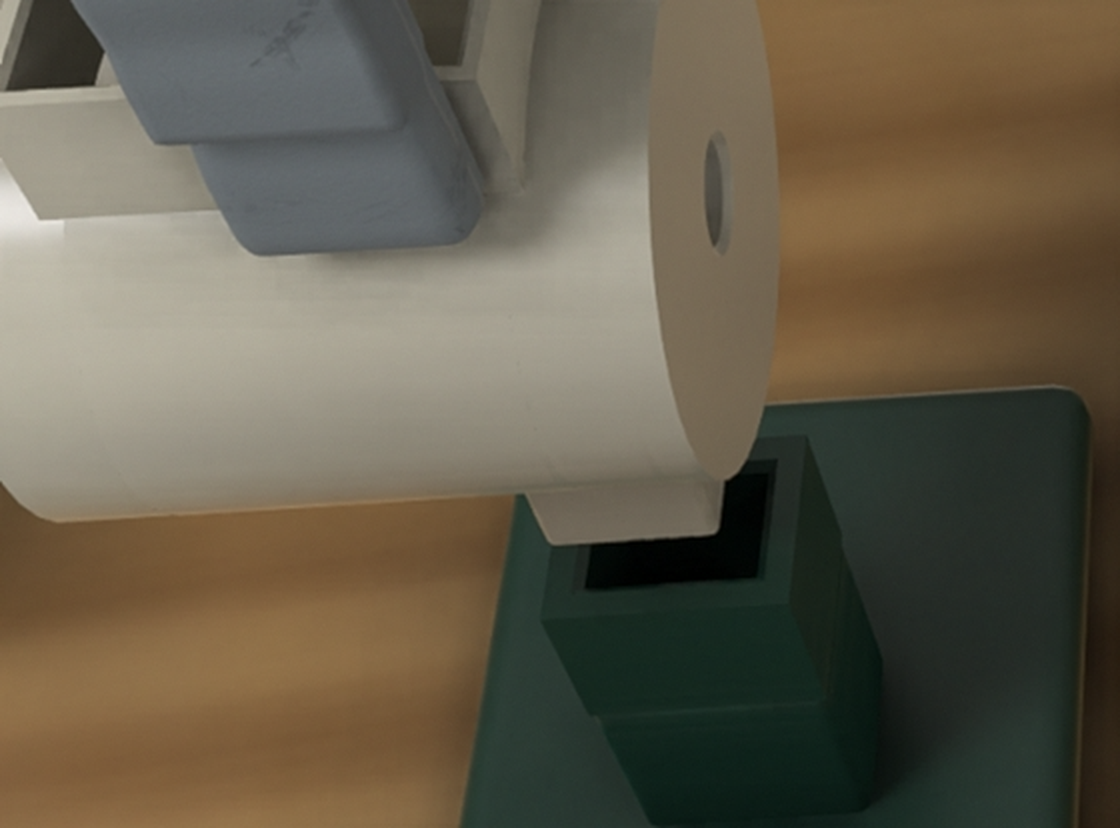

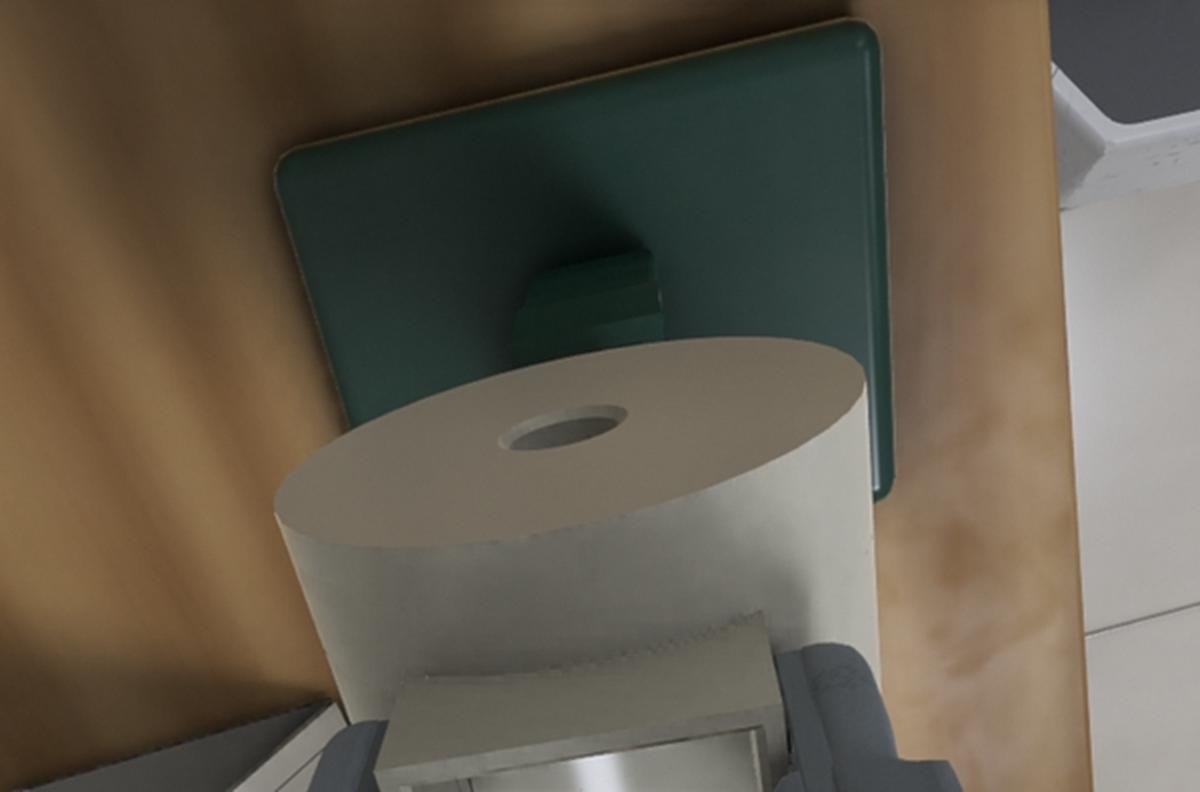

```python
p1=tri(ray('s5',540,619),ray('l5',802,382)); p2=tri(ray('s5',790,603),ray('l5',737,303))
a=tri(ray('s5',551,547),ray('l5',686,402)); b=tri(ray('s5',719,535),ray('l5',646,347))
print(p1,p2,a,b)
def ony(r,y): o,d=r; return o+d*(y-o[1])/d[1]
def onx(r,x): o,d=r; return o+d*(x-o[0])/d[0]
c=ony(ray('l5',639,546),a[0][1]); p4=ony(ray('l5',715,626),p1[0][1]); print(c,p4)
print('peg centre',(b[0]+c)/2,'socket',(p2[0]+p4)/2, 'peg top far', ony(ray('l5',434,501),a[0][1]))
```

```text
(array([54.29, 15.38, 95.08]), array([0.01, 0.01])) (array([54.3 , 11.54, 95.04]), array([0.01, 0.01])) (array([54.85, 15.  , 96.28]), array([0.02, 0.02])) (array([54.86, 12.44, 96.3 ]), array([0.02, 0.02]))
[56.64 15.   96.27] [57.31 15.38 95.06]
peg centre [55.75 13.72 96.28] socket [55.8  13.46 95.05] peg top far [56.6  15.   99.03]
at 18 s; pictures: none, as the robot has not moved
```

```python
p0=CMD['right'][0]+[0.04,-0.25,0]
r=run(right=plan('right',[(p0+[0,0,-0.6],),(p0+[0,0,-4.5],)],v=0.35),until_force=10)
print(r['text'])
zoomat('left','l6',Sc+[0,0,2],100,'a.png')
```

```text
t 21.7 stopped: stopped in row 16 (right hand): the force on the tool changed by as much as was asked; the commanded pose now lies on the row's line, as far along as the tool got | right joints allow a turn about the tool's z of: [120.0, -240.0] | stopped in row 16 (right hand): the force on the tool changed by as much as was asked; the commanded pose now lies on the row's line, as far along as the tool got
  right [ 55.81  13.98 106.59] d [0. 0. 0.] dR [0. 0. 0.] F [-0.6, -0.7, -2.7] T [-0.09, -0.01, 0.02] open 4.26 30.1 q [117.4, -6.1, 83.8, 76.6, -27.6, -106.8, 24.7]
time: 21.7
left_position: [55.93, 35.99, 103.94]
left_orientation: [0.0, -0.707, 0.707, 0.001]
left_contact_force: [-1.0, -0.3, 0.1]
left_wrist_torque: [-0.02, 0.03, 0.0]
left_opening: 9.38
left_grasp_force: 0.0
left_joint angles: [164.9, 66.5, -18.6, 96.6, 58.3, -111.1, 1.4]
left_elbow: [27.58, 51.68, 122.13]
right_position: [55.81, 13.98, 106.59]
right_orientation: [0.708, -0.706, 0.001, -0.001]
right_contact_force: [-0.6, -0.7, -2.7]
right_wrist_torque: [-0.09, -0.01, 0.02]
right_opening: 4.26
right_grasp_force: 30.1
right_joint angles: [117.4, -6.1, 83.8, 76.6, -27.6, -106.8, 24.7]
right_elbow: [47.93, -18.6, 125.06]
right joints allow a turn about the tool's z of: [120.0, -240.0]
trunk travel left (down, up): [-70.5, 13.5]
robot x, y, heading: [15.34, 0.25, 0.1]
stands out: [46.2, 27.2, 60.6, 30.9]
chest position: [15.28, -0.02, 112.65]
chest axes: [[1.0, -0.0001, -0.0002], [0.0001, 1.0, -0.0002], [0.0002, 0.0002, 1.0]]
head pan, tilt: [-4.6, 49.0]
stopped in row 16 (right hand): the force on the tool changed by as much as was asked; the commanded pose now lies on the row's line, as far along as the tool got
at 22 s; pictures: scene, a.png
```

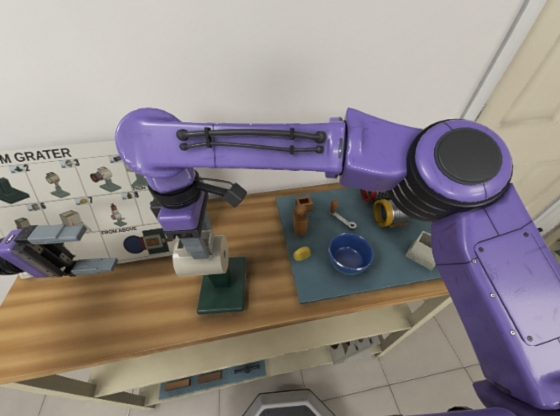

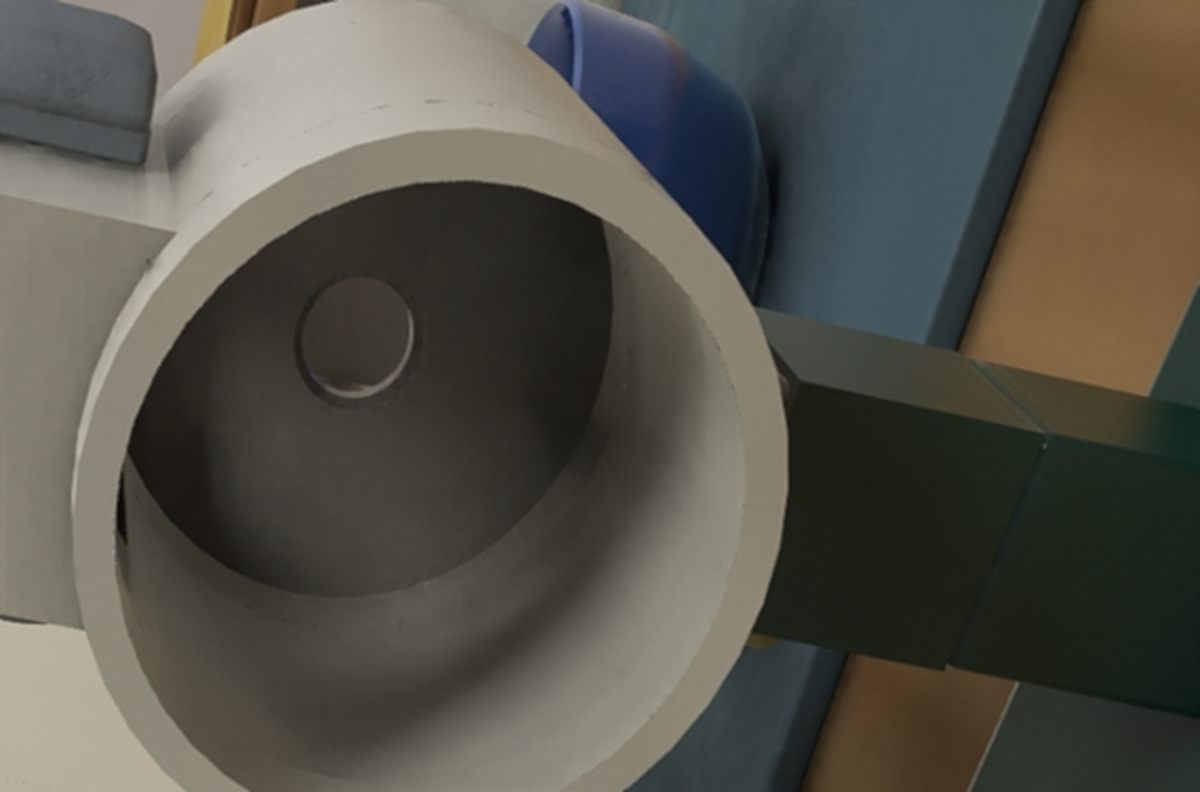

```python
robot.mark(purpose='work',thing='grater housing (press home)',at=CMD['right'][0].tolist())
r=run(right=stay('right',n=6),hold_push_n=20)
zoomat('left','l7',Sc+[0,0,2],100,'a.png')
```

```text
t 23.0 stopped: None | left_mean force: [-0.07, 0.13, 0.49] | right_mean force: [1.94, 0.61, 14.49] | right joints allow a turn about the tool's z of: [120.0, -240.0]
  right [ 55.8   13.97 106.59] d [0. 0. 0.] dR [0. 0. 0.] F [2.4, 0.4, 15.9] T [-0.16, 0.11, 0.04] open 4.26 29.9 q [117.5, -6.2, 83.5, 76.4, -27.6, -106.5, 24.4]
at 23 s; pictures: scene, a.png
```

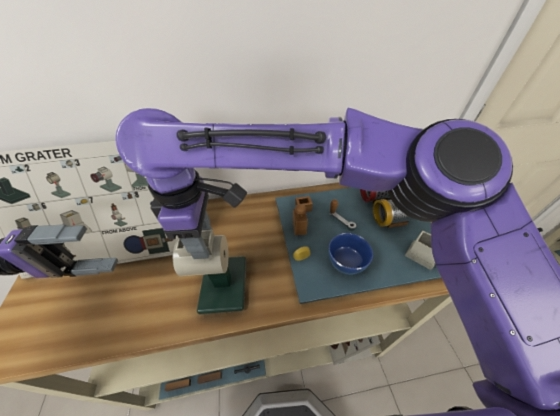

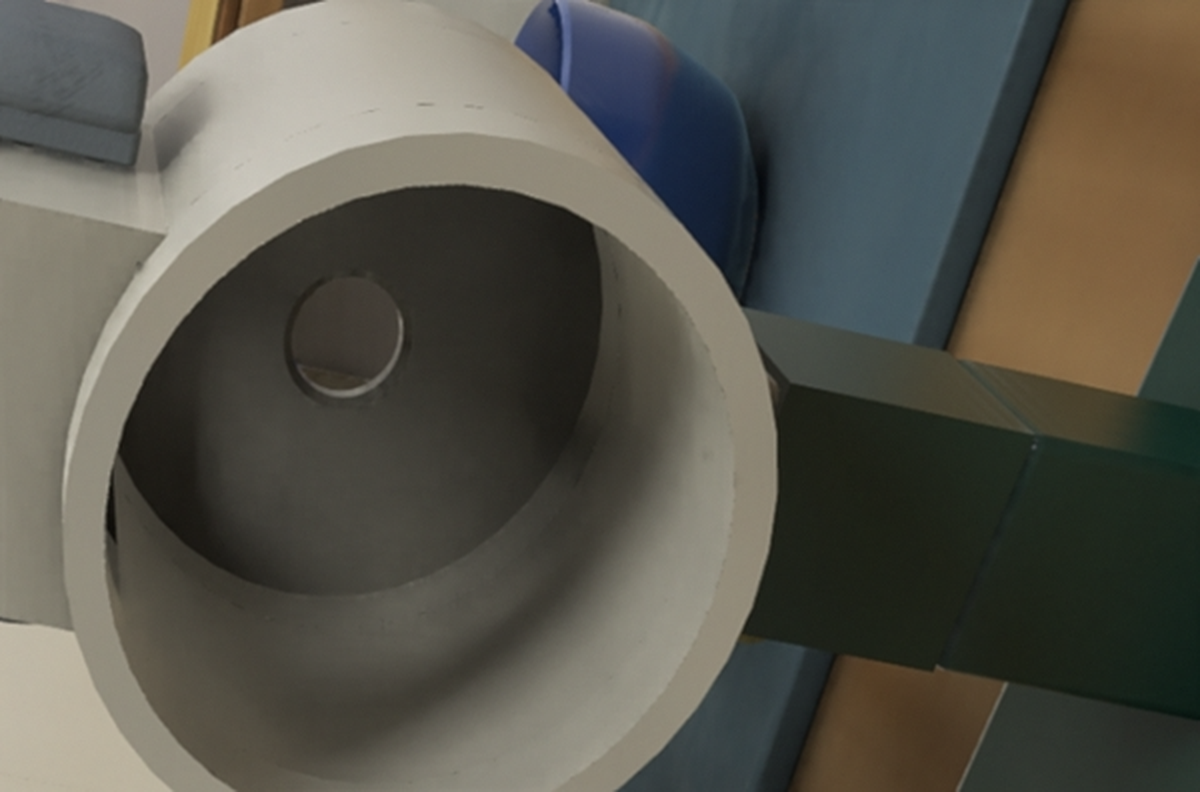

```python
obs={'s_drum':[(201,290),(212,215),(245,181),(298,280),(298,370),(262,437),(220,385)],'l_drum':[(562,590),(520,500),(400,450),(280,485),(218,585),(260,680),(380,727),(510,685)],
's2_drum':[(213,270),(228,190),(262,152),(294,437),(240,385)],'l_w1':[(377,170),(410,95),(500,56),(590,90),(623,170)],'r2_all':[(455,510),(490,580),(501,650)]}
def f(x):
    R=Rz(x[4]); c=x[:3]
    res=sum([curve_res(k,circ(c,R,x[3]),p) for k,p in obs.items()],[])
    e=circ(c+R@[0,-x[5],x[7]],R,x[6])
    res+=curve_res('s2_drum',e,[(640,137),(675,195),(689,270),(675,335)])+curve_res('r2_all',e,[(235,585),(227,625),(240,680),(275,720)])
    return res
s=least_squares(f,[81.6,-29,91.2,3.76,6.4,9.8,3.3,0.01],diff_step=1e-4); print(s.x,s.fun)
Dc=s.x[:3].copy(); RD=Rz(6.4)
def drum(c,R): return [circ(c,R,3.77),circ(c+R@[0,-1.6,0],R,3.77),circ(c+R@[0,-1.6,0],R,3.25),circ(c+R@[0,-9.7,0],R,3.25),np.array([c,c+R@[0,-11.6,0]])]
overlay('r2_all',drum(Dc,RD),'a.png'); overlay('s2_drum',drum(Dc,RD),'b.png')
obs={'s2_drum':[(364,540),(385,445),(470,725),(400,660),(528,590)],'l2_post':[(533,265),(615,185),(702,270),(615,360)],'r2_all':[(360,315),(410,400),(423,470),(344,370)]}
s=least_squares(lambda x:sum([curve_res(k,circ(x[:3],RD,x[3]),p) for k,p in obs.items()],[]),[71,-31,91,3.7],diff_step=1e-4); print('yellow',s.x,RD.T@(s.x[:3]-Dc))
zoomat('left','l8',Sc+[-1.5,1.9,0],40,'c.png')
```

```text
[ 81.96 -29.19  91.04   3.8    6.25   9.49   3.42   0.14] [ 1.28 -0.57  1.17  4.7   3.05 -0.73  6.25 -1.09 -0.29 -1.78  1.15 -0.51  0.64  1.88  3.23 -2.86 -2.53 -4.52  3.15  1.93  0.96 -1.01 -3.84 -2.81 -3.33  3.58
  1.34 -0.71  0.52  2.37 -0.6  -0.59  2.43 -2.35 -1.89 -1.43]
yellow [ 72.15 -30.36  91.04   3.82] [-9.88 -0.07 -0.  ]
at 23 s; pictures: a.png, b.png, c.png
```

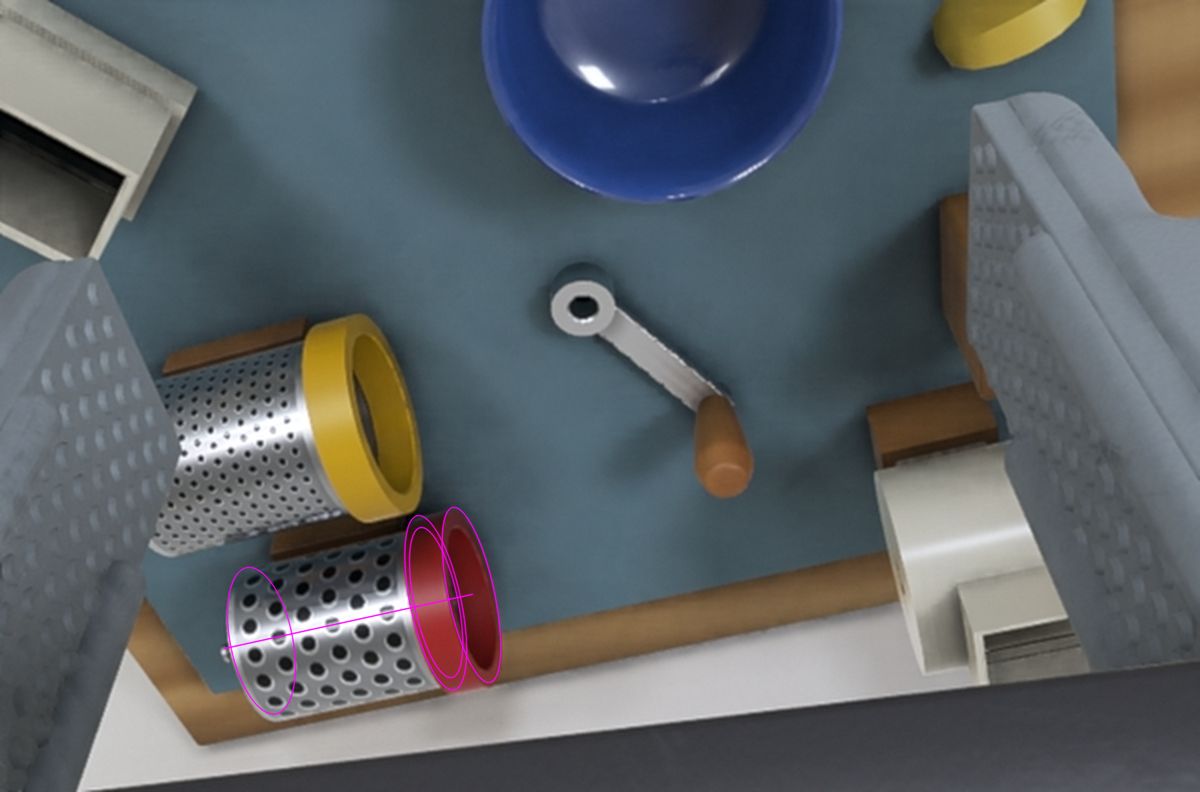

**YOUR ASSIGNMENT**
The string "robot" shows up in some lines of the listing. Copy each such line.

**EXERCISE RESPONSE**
at 18 s; pictures: none, as the robot has not moved
robot x, y, heading: [15.34, 0.25, 0.1]
robot.mark(purpose='work',thing='grater housing (press home)',at=CMD['right'][0].tolist())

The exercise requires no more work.